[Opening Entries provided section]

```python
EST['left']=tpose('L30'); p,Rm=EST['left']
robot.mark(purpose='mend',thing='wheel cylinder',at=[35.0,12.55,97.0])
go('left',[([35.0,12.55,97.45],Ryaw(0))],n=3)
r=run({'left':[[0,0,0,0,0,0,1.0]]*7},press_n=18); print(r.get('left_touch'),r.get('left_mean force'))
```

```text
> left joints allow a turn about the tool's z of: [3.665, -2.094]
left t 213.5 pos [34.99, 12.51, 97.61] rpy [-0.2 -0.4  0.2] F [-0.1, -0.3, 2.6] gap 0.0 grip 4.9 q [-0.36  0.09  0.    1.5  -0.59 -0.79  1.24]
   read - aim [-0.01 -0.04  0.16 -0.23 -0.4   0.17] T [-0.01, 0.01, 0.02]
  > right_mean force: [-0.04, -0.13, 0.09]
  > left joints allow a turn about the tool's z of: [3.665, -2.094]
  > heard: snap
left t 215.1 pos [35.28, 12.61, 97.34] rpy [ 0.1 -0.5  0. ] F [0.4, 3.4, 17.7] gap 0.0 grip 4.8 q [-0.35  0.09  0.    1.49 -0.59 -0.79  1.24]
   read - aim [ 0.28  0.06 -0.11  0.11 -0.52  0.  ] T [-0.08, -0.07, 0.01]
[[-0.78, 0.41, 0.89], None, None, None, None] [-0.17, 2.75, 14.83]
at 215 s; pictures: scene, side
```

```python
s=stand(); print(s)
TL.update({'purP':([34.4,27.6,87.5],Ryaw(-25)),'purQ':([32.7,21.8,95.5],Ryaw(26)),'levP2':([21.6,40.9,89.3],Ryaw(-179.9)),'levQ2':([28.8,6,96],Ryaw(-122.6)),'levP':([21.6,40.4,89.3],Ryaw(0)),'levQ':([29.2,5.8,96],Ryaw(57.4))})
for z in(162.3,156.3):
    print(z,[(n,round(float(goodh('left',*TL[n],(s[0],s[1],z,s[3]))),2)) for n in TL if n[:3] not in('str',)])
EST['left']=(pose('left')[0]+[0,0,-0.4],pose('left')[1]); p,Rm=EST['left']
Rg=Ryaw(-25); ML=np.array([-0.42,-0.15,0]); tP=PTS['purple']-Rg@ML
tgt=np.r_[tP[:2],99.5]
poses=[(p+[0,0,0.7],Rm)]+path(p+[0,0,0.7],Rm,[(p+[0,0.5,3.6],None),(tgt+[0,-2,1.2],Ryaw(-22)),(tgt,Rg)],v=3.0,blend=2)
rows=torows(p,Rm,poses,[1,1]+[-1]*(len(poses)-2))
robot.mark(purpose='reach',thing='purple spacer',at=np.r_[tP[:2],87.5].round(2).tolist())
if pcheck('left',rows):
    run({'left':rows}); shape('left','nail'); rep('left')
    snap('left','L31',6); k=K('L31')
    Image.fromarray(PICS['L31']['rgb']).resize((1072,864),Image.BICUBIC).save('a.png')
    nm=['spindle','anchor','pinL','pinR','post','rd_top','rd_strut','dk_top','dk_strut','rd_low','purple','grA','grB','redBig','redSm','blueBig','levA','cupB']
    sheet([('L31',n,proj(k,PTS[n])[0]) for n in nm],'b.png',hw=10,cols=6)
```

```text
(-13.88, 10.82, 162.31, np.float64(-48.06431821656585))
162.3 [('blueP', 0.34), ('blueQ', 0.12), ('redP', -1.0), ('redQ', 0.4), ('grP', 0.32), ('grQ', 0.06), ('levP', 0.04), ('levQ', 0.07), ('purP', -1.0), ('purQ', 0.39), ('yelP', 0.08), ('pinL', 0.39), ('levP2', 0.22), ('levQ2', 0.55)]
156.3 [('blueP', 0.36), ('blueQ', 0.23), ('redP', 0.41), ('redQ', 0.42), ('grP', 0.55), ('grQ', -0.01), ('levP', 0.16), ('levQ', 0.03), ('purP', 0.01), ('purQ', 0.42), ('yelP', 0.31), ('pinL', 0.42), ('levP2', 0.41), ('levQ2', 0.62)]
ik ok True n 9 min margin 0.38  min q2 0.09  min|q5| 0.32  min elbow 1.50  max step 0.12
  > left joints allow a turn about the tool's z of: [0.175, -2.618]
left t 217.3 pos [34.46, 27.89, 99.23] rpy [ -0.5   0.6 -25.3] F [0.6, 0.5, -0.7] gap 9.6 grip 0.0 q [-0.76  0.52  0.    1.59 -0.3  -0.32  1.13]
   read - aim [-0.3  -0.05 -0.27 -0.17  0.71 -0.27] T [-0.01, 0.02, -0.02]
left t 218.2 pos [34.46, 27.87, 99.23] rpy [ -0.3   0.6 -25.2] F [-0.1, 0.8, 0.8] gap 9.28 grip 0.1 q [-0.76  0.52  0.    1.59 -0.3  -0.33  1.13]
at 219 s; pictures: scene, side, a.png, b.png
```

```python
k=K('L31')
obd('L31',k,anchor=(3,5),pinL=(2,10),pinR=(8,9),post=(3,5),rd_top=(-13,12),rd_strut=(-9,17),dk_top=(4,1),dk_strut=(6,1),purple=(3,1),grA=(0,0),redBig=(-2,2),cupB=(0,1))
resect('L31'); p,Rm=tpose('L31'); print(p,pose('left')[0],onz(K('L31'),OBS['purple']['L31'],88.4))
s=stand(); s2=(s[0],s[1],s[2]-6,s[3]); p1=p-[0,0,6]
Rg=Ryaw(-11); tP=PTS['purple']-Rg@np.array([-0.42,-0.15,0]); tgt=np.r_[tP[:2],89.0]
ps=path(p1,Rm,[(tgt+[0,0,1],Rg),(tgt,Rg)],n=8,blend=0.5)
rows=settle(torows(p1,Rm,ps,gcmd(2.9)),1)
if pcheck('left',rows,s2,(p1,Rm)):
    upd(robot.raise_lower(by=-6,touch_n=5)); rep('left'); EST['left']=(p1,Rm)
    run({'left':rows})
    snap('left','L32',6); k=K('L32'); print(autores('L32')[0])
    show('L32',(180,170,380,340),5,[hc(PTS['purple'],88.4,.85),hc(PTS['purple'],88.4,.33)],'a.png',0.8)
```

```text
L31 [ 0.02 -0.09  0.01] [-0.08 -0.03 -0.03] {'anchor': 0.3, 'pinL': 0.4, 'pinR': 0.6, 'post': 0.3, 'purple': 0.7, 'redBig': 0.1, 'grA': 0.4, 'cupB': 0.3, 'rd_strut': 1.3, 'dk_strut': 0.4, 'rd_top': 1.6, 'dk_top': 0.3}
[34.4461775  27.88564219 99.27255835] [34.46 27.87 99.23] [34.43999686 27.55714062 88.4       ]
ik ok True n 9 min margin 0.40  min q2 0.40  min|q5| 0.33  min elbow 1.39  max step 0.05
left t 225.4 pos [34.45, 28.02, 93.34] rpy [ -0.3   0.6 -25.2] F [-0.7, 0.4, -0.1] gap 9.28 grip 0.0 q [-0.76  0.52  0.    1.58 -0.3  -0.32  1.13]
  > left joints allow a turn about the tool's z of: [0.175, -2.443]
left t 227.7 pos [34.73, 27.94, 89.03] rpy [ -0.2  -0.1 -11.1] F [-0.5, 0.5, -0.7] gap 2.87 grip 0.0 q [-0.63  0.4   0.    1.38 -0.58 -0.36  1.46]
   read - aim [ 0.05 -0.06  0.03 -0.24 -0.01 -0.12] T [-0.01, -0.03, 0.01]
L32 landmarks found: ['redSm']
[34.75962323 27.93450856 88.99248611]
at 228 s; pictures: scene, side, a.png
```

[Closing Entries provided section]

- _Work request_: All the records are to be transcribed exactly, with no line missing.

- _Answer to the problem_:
```python
EST['left']=tpose('L30'); p,Rm=EST['left']
robot.mark(purpose='mend',thing='wheel cylinder',at=[35.0,12.55,97.0])
go('left',[([35.0,12.55,97.45],Ryaw(0))],n=3)
r=run({'left':[[0,0,0,0,0,0,1.0]]*7},press_n=18); print(r.get('left_touch'),r.get('left_mean force'))
```

```text
> left joints allow a turn about the tool's z of: [3.665, -2.094]
left t 213.5 pos [34.99, 12.51, 97.61] rpy [-0.2 -0.4  0.2] F [-0.1, -0.3, 2.6] gap 0.0 grip 4.9 q [-0.36  0.09  0.    1.5  -0.59 -0.79  1.24]
   read - aim [-0.01 -0.04  0.16 -0.23 -0.4   0.17] T [-0.01, 0.01, 0.02]
  > right_mean force: [-0.04, -0.13, 0.09]
  > left joints allow a turn about the tool's z of: [3.665, -2.094]
  > heard: snap
left t 215.1 pos [35.28, 12.61, 97.34] rpy [ 0.1 -0.5  0. ] F [0.4, 3.4, 17.7] gap 0.0 grip 4.8 q [-0.35  0.09  0.    1.49 -0.59 -0.79  1.24]
   read - aim [ 0.28  0.06 -0.11  0.11 -0.52  0.  ] T [-0.08, -0.07, 0.01]
[[-0.78, 0.41, 0.89], None, None, None, None] [-0.17, 2.75, 14.83]
at 215 s; pictures: scene, side
```

```python
s=stand(); print(s)
TL.update({'purP':([34.4,27.6,87.5],Ryaw(-25)),'purQ':([32.7,21.8,95.5],Ryaw(26)),'levP2':([21.6,40.9,89.3],Ryaw(-179.9)),'levQ2':([28.8,6,96],Ryaw(-122.6)),'levP':([21.6,40.4,89.3],Ryaw(0)),'levQ':([29.2,5.8,96],Ryaw(57.4))})
for z in(162.3,156.3):
    print(z,[(n,round(float(goodh('left',*TL[n],(s[0],s[1],z,s[3]))),2)) for n in TL if n[:3] not in('str',)])
EST['left']=(pose('left')[0]+[0,0,-0.4],pose('left')[1]); p,Rm=EST['left']
Rg=Ryaw(-25); ML=np.array([-0.42,-0.15,0]); tP=PTS['purple']-Rg@ML
tgt=np.r_[tP[:2],99.5]
poses=[(p+[0,0,0.7],Rm)]+path(p+[0,0,0.7],Rm,[(p+[0,0.5,3.6],None),(tgt+[0,-2,1.2],Ryaw(-22)),(tgt,Rg)],v=3.0,blend=2)
rows=torows(p,Rm,poses,[1,1]+[-1]*(len(poses)-2))
robot.mark(purpose='reach',thing='purple spacer',at=np.r_[tP[:2],87.5].round(2).tolist())
if pcheck('left',rows):
    run({'left':rows}); shape('left','nail'); rep('left')
    snap('left','L31',6); k=K('L31')
    Image.fromarray(PICS['L31']['rgb']).resize((1072,864),Image.BICUBIC).save('a.png')
    nm=['spindle','anchor','pinL','pinR','post','rd_top','rd_strut','dk_top','dk_strut','rd_low','purple','grA','grB','redBig','redSm','blueBig','levA','cupB']
    sheet([('L31',n,proj(k,PTS[n])[0]) for n in nm],'b.png',hw=10,cols=6)
```

```text
(-13.88, 10.82, 162.31, np.float64(-48.06431821656585))
162.3 [('blueP', 0.34), ('blueQ', 0.12), ('redP', -1.0), ('redQ', 0.4), ('grP', 0.32), ('grQ', 0.06), ('levP', 0.04), ('levQ', 0.07), ('purP', -1.0), ('purQ', 0.39), ('yelP', 0.08), ('pinL', 0.39), ('levP2', 0.22), ('levQ2', 0.55)]
156.3 [('blueP', 0.36), ('blueQ', 0.23), ('redP', 0.41), ('redQ', 0.42), ('grP', 0.55), ('grQ', -0.01), ('levP', 0.16), ('levQ', 0.03), ('purP', 0.01), ('purQ', 0.42), ('yelP', 0.31), ('pinL', 0.42), ('levP2', 0.41), ('levQ2', 0.62)]
ik ok True n 9 min margin 0.38  min q2 0.09  min|q5| 0.32  min elbow 1.50  max step 0.12
  > left joints allow a turn about the tool's z of: [0.175, -2.618]
left t 217.3 pos [34.46, 27.89, 99.23] rpy [ -0.5   0.6 -25.3] F [0.6, 0.5, -0.7] gap 9.6 grip 0.0 q [-0.76  0.52  0.    1.59 -0.3  -0.32  1.13]
   read - aim [-0.3  -0.05 -0.27 -0.17  0.71 -0.27] T [-0.01, 0.02, -0.02]
left t 218.2 pos [34.46, 27.87, 99.23] rpy [ -0.3   0.6 -25.2] F [-0.1, 0.8, 0.8] gap 9.28 grip 0.1 q [-0.76  0.52  0.    1.59 -0.3  -0.33  1.13]
at 219 s; pictures: scene, side, a.png, b.png
```

```python
k=K('L31')
obd('L31',k,anchor=(3,5),pinL=(2,10),pinR=(8,9),post=(3,5),rd_top=(-13,12),rd_strut=(-9,17),dk_top=(4,1),dk_strut=(6,1),purple=(3,1),grA=(0,0),redBig=(-2,2),cupB=(0,1))
resect('L31'); p,Rm=tpose('L31'); print(p,pose('left')[0],onz(K('L31'),OBS['purple']['L31'],88.4))
s=stand(); s2=(s[0],s[1],s[2]-6,s[3]); p1=p-[0,0,6]
Rg=Ryaw(-11); tP=PTS['purple']-Rg@np.array([-0.42,-0.15,0]); tgt=np.r_[tP[:2],89.0]
ps=path(p1,Rm,[(tgt+[0,0,1],Rg),(tgt,Rg)],n=8,blend=0.5)
rows=settle(torows(p1,Rm,ps,gcmd(2.9)),1)
if pcheck('left',rows,s2,(p1,Rm)):
    upd(robot.raise_lower(by=-6,touch_n=5)); rep('left'); EST['left']=(p1,Rm)
    run({'left':rows})
    snap('left','L32',6); k=K('L32'); print(autores('L32')[0])
    show('L32',(180,170,380,340),5,[hc(PTS['purple'],88.4,.85),hc(PTS['purple'],88.4,.33)],'a.png',0.8)
```

```text
L31 [ 0.02 -0.09  0.01] [-0.08 -0.03 -0.03] {'anchor': 0.3, 'pinL': 0.4, 'pinR': 0.6, 'post': 0.3, 'purple': 0.7, 'redBig': 0.1, 'grA': 0.4, 'cupB': 0.3, 'rd_strut': 1.3, 'dk_strut': 0.4, 'rd_top': 1.6, 'dk_top': 0.3}
[34.4461775  27.88564219 99.27255835] [34.46 27.87 99.23] [34.43999686 27.55714062 88.4       ]
ik ok True n 9 min margin 0.40  min q2 0.40  min|q5| 0.33  min elbow 1.39  max step 0.05
left t 225.4 pos [34.45, 28.02, 93.34] rpy [ -0.3   0.6 -25.2] F [-0.7, 0.4, -0.1] gap 9.28 grip 0.0 q [-0.76  0.52  0.    1.58 -0.3  -0.32  1.13]
  > left joints allow a turn about the tool's z of: [0.175, -2.443]
left t 227.7 pos [34.73, 27.94, 89.03] rpy [ -0.2  -0.1 -11.1] F [-0.5, 0.5, -0.7] gap 2.87 grip 0.0 q [-0.63  0.4   0.    1.38 -0.58 -0.36  1.46]
   read - aim [ 0.05 -0.06  0.03 -0.24 -0.01 -0.12] T [-0.01, -0.03, 0.01]
L32 landmarks found: ['redSm']
[34.75962323 27.93450856 88.99248611]
at 228 s; pictures: scene, side, a.png
```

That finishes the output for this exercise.